I need a way to connect to my servers and network equipment by CLI on a reasonable screen.
Touch keyboard eat 50% of a landscape screen.
Bluetooth keyboard are nice, but need an extra charger.
Netbooks are great tools, but you need to find one: it's an endangered species.
Sent as ripples into the electromagnetic field. No single photon has been harmed in the process.
The return rate for Linux-based netbooks was significantly higher that Windows ones. I don't think that it can be said that people found that they didn't need Windows. Also, it was Vista that didn't work well on netbooks. They fixed this with the Windows 7 Starter Edition, which finallly replaced XP on netbooks.
Netbooks still exist in the form of... netbooks. The Lenovo Ideapad 100S or the HP Stream 11 spring to mind as examples of this format. The specs tend to be 11" screen, 2GB RAM & 32GB SSD & full Windows 10. I've had a few different varieties of this sort of thing, and they do a reasonable job even though I'm not a big fan of Windows 10.
Spec wise it has an old Atom (overclocked to 2GHz), a 11.6" screen and a Nvidia ION, HDMI output, can decode H264 in hardware without problem, has 3GB of RAM, ethernet, wifi abgn, bluetooth, 3 USB, etc.
I run Mint 17.3 Xfce on it, it works well, I still use it to debug some code in car application written on AVR ATMEGA, it can compile a 32K project in a few seconds, transfer it via USBasp, serial console via a CP2102, etc. I am using it mainly for this as my other laptop is 17" and too big.
The bottleneck is the CPU so browsing some big sites like facebook or reddit+res it is slow. I also installed Win10 on a partition to try it, it works fine!
You can buy one for ~$70 on eBay. To replace it I would need a $300 chromebook and manage to install linux on it, but would miss some keys maybe?

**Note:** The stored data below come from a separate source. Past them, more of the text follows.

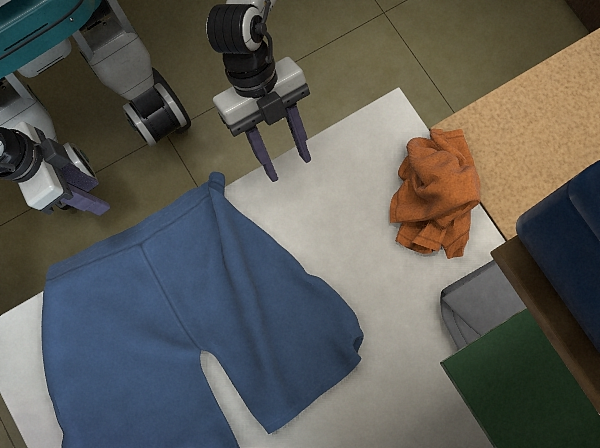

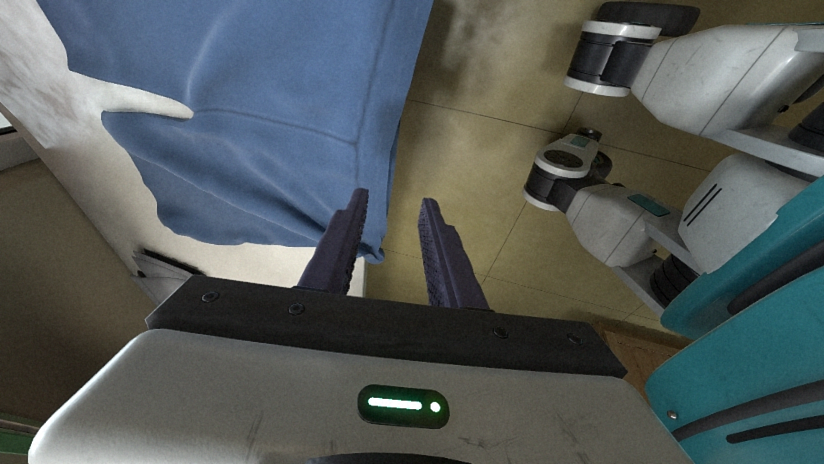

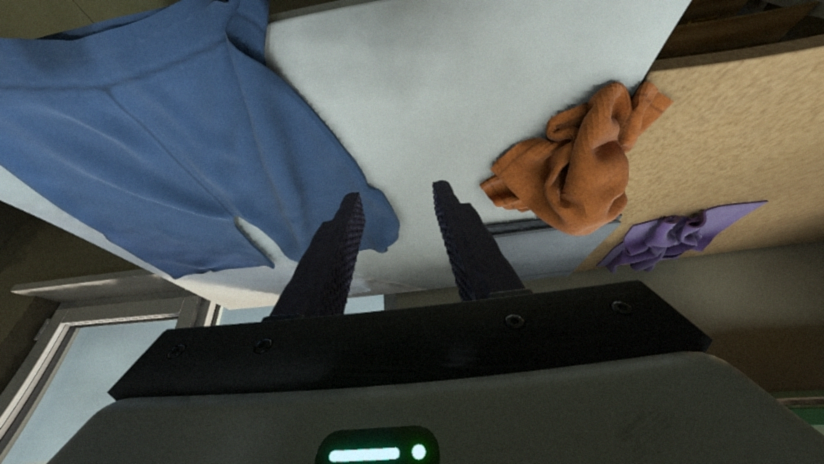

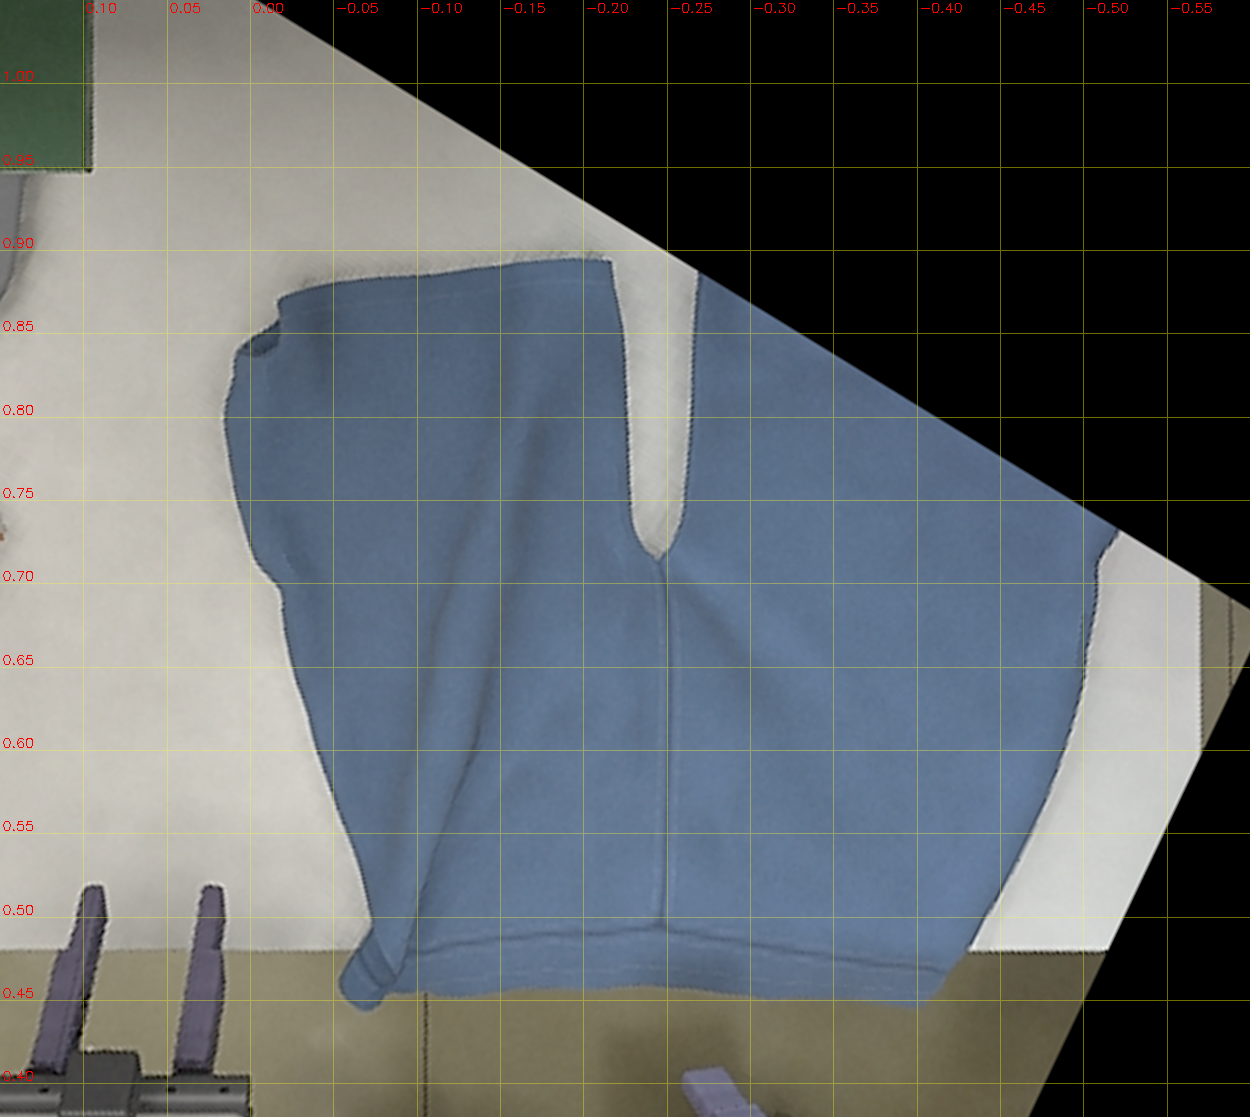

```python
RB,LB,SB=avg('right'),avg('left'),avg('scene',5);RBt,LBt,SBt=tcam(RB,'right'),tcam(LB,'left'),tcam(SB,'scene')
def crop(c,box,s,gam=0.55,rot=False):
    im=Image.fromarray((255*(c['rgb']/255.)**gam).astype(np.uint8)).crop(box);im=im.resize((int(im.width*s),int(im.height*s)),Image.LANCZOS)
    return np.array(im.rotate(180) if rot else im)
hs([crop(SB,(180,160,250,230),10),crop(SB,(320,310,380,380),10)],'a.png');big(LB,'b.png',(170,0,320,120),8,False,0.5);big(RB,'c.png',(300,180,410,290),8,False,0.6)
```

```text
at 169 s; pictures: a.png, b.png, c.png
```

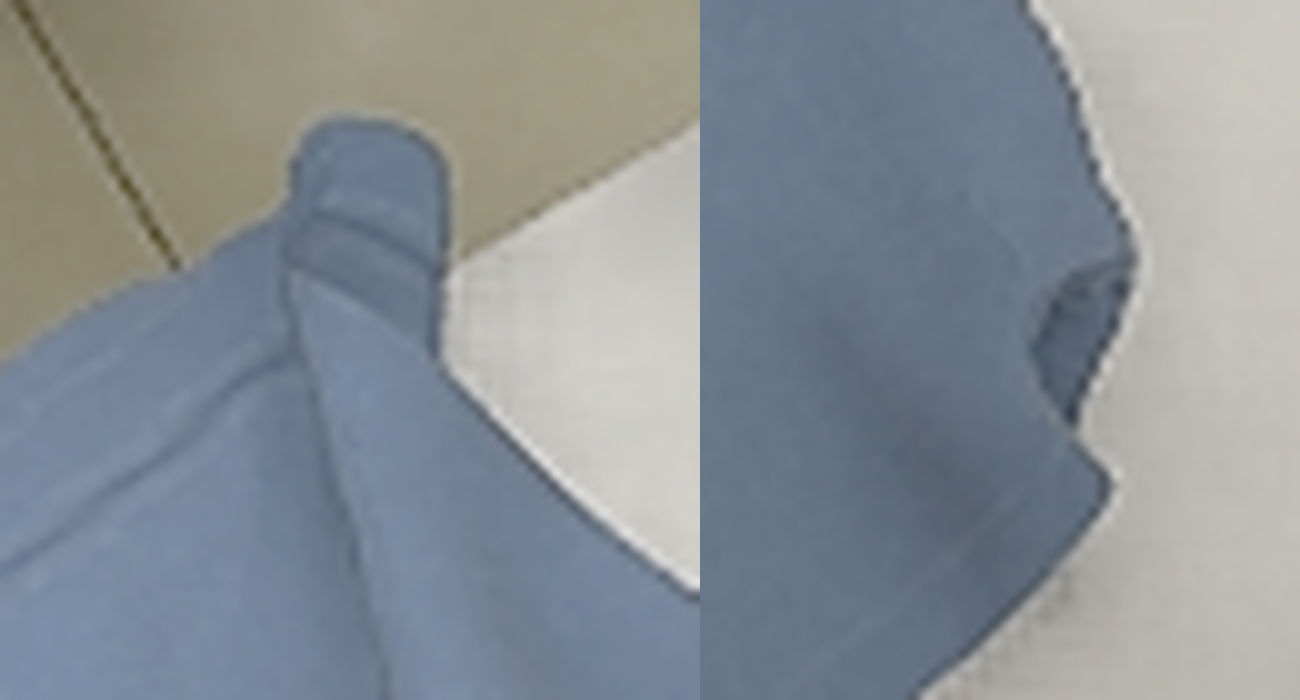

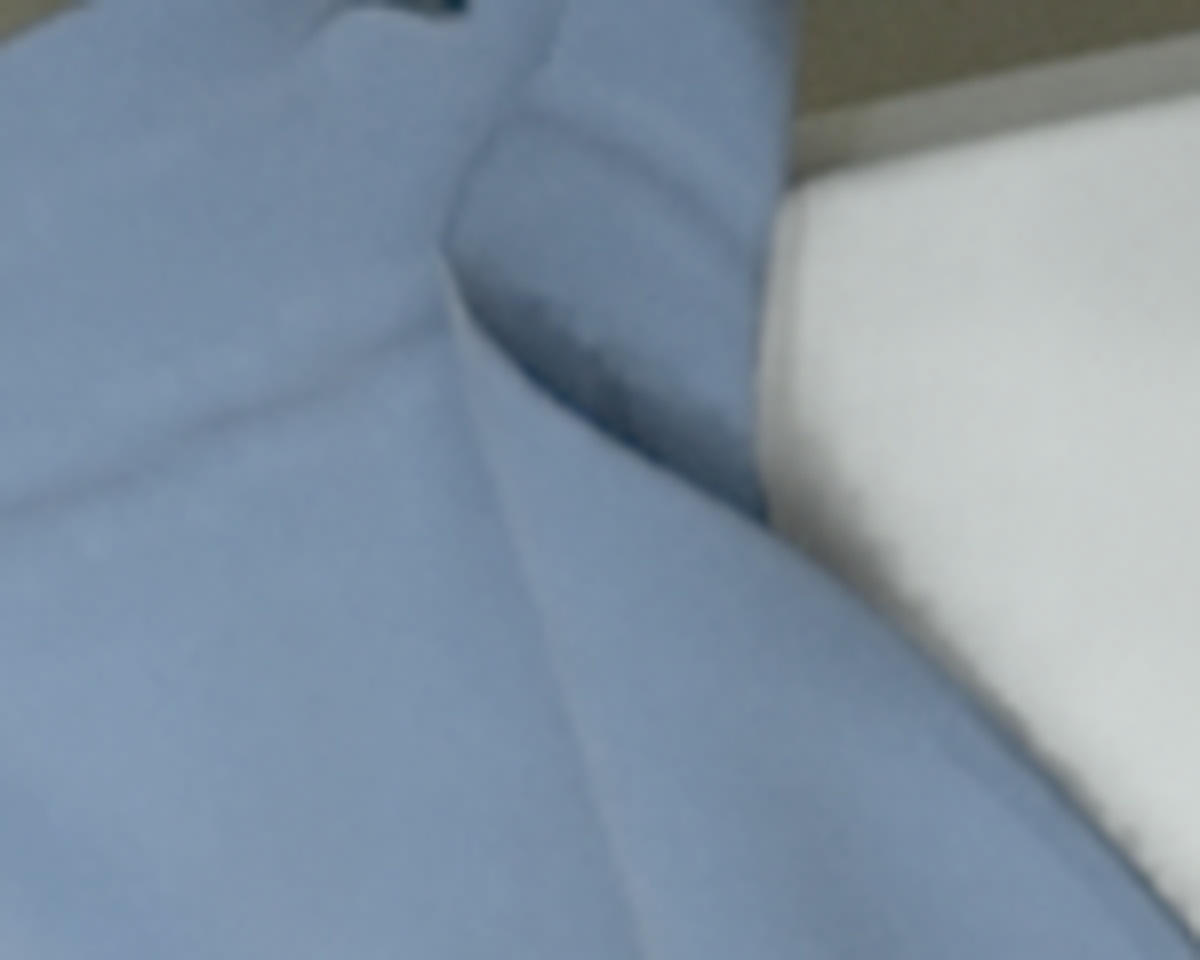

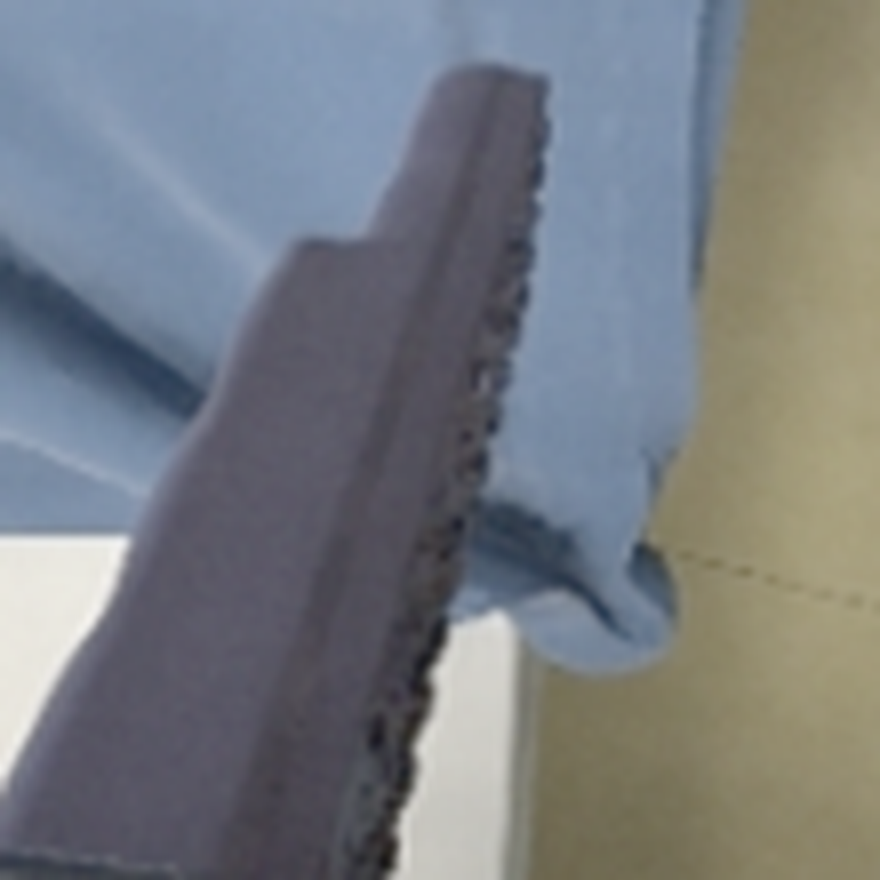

"Science will win because it works." - Stephen Hawking
It was the market that replaced Linux with Windows, but there was also some aspect of conspiracy. Microsoft couldn't charge the full license cost of Windows for a machine as cheap as a netbook without driving up the price significantly (and making the Linux versions a lot cheaper) so they offered Windows XP for netbooks, but with a bunch of caps on the maximum spec that it would support to avoid cannibalising the rest of the laptop market. This effectively capped the maximum specs for netbooks.